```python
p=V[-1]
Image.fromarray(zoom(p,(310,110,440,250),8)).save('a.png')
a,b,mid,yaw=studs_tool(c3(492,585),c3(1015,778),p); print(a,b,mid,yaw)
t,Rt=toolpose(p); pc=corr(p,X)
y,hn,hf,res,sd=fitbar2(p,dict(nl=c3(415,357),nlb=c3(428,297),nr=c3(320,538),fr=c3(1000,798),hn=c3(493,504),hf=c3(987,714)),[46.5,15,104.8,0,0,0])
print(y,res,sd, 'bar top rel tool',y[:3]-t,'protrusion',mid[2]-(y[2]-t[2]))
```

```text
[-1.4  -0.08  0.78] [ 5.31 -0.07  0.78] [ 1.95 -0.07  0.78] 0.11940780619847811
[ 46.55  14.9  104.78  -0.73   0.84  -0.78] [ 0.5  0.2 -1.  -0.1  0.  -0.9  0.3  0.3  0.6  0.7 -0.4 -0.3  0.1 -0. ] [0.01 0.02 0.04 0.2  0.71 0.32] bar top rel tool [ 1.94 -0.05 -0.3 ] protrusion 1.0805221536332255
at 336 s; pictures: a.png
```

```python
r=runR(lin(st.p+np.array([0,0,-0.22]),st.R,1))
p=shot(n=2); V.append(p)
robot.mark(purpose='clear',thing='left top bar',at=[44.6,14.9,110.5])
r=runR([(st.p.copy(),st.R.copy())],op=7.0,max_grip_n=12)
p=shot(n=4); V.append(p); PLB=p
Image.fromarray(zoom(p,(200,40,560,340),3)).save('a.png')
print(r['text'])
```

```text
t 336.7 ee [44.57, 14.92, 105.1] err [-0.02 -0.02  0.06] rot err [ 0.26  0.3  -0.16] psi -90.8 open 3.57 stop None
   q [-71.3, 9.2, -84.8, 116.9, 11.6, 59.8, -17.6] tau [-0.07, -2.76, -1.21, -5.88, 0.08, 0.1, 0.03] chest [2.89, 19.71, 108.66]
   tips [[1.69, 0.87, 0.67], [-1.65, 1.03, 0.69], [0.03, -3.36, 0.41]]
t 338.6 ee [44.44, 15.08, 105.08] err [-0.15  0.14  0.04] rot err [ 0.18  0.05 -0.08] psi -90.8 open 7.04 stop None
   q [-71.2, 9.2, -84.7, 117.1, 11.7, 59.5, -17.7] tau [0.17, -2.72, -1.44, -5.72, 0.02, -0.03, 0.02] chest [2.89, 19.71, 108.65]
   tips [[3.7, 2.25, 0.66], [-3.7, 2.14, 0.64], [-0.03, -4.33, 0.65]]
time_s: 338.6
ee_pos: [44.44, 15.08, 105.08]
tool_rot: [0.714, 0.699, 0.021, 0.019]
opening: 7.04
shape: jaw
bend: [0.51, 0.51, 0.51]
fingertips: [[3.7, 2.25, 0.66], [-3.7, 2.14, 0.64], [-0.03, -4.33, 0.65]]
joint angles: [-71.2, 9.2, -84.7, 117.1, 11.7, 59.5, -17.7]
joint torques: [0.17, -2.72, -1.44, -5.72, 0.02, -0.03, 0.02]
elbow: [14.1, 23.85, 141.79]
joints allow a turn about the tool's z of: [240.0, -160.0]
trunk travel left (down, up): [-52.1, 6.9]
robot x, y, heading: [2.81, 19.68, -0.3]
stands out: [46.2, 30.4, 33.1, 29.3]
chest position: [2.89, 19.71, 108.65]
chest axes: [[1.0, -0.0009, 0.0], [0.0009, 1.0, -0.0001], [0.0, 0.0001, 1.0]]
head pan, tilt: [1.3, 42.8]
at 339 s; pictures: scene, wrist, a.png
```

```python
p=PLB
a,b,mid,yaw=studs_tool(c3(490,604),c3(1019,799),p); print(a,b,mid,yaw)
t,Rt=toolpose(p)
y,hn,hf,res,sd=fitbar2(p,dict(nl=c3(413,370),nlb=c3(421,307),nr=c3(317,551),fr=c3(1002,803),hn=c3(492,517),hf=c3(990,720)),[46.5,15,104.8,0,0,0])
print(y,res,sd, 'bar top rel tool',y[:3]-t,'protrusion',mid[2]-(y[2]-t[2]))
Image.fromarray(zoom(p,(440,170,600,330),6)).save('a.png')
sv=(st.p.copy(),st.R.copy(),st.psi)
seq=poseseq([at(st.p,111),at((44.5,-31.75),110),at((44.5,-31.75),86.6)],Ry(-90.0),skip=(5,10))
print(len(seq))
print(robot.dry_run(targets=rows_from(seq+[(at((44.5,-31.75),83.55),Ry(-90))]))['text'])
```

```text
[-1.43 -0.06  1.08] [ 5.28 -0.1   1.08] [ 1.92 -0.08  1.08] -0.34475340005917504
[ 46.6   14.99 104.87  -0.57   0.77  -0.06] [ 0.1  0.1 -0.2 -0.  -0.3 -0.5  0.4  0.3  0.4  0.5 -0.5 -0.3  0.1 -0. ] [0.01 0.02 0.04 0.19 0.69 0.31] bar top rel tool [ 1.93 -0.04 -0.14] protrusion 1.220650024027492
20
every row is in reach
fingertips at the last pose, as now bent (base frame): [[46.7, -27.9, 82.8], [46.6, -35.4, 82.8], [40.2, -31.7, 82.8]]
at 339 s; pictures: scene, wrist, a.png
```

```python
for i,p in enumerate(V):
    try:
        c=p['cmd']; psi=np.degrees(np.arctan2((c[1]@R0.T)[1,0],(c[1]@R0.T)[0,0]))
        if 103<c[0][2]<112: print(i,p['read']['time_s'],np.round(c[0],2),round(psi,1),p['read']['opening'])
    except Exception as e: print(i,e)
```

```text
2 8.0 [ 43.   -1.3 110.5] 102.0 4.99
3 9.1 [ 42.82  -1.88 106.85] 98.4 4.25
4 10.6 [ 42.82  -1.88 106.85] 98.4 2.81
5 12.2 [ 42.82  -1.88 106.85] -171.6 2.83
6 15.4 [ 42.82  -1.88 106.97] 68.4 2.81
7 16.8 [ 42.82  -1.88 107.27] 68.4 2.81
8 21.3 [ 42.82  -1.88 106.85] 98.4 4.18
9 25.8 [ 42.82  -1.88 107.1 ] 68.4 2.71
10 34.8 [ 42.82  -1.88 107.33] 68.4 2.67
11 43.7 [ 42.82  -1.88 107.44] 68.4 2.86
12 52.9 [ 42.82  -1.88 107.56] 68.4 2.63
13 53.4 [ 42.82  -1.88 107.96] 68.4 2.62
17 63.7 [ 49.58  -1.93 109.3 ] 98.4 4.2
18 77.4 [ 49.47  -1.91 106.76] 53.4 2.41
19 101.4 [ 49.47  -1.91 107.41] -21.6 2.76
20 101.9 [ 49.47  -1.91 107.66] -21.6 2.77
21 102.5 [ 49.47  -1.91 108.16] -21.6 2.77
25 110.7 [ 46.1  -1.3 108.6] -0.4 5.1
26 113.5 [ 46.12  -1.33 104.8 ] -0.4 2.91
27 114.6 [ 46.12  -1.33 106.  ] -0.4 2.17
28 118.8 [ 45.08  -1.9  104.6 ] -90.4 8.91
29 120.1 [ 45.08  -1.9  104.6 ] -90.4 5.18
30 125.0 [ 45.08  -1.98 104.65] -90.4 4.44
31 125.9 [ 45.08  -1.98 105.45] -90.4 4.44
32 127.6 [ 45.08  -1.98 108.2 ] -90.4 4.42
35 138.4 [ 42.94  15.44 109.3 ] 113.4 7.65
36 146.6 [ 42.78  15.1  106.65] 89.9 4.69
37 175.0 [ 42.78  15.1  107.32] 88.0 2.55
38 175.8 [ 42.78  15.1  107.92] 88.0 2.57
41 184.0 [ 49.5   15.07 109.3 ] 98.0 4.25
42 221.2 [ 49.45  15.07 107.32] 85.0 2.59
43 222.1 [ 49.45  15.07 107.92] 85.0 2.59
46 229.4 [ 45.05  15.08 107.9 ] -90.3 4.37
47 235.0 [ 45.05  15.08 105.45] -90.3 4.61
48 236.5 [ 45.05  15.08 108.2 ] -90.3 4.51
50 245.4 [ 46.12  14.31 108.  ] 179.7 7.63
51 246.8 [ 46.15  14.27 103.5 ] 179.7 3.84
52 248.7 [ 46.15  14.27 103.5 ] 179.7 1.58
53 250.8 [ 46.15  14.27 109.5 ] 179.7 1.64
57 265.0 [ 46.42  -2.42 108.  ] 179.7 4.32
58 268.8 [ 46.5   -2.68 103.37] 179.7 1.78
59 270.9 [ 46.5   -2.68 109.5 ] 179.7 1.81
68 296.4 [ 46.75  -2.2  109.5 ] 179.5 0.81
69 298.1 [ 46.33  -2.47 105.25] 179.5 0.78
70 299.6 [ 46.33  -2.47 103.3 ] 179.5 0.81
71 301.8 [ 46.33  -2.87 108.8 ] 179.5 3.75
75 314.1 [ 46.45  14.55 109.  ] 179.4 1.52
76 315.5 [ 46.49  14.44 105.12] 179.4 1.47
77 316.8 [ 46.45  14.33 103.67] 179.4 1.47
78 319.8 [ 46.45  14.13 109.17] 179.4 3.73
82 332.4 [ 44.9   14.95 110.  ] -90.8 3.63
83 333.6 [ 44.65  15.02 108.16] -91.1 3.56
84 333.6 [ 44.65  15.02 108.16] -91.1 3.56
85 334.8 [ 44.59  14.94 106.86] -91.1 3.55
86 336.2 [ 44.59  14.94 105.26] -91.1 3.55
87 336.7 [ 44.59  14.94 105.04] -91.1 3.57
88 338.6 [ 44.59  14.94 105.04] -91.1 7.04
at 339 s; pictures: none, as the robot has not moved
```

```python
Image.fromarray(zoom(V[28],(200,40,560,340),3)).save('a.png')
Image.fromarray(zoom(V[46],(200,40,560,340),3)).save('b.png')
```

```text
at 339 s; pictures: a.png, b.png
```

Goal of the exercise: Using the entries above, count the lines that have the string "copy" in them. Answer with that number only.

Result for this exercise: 2